While Heidegger warns of Gestell or enframing, where technology reduces nature to a mere standing reserve, Stiegler pushes the conversation into the realm of the human being. Stiegler posits that in the hyperindustrial age, it is not merely nature but humanity itself that risks being reduced to a standing reserve, a stockpile of data. The transition of the phone from a tool of communication to a mechanism of exploitation underscores this process, highlighting the evolving nature of technics and its influence on human existence.

This transformative process implicates humanity in a critical existential dilemma: the ongoing struggle between automation and autonomy. Through our constant engagement with smartphones, we unknowingly automate aspects of our cognition, surrendering the “right to forget” and instead, fostering a dependency on this external mnemonic device. Our autonomy is eroded, turning us into compliant nodes within a vast data network, while keeping us under an illusion of freedom. For Stiegler, this paradoxical dynamic reveals the pharmakon nature of technics, as both a remedy and poison, a tool of emancipation and domination.

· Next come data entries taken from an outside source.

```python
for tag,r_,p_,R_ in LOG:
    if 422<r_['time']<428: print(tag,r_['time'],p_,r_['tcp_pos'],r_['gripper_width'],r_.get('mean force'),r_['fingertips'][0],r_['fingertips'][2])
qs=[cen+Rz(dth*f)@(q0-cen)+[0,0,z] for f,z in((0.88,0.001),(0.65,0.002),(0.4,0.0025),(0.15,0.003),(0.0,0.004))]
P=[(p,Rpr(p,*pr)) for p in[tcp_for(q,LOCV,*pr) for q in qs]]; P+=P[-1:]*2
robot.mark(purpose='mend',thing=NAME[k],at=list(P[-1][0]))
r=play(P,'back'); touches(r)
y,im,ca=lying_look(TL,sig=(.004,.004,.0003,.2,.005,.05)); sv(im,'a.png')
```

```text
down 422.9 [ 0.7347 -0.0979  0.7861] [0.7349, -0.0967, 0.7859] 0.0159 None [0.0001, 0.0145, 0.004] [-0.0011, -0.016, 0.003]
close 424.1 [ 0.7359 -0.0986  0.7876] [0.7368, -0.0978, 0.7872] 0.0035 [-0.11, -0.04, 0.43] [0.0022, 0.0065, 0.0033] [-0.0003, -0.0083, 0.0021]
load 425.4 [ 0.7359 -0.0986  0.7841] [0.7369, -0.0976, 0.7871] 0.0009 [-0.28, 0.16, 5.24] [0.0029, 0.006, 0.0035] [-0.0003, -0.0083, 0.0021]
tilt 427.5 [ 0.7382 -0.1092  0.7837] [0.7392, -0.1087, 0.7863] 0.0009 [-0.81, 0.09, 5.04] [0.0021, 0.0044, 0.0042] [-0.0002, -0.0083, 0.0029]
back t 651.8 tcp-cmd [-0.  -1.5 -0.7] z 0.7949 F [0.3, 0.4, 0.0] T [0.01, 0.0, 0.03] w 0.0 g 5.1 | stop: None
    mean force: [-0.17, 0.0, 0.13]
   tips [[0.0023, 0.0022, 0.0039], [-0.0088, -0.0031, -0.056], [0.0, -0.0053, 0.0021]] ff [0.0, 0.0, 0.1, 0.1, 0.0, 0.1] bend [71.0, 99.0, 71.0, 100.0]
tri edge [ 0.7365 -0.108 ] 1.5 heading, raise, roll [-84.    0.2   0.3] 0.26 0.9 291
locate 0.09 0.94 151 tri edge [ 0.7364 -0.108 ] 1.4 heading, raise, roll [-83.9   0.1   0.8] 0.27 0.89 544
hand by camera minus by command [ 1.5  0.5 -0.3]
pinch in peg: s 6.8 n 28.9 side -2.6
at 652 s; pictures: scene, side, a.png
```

Stiegler further argues that the industrial and hyperindustrial logic of growth and expansion, centered around technics, eventually leads to what he calls generalized proletarianization. This process involves not just the loss of the worker’s ability to generate economic value (typical of the industrial age) but extends to the loss of the individual’s savoir-vivre, or “knowledge of living.”

In the context of the smartphone, generalized proletarianization manifests itself in two ways. Firstly, through the proletarianization of the consumer who unwittingly becomes a producer of data, thus being stripped of the economic value generated from their own activities. Secondly, it’s exhibited through the loss of the “knowledge of living” as users become reliant on their devices for information, communication, and even basic life tasks. The smartphone, then, embodies the mechanisms of control and exploitation that are emblematic of generalized proletarianization in the hyperindustrial age.

The process of generalized proletarianization ultimately results in the erasure of what Stiegler calls individuation—the unique development of the self, which is achieved through a dynamic interaction with technical objects. In a world overrun by smartphones, our capacity for individuation is at risk. Our memories are not just stored, but also shaped by the algorithms that dictate what we see and when we see it. As a result, our basic sense of self, traditionally crafted through personal memories and experiences, is now externally influenced.

If, as Stiegler asserts, “man is nothing other than technical life,” then in the age of the smartphone, our technical life is increasingly characterized by exploitation. This redefines the user-device relationship, marking it not as a benign interaction between man and machine, but as a fraught encounter embedded within larger systems of control and surveillance.

The modern smartphone functions as more than just a tool—it shapes us as much as we shape it, a pharmakon that balances each of us upon the edge between liberation and enslavement. It beckons us with the allure of knowledge and connection, even as it ensnares us in systems of hyperindustrial exploitation and control. It mediates our relationship with the world and with each other, rending from us data for later production and consumption. And it betrays this to us within its form, crafted to consume-to-produce, to empty us.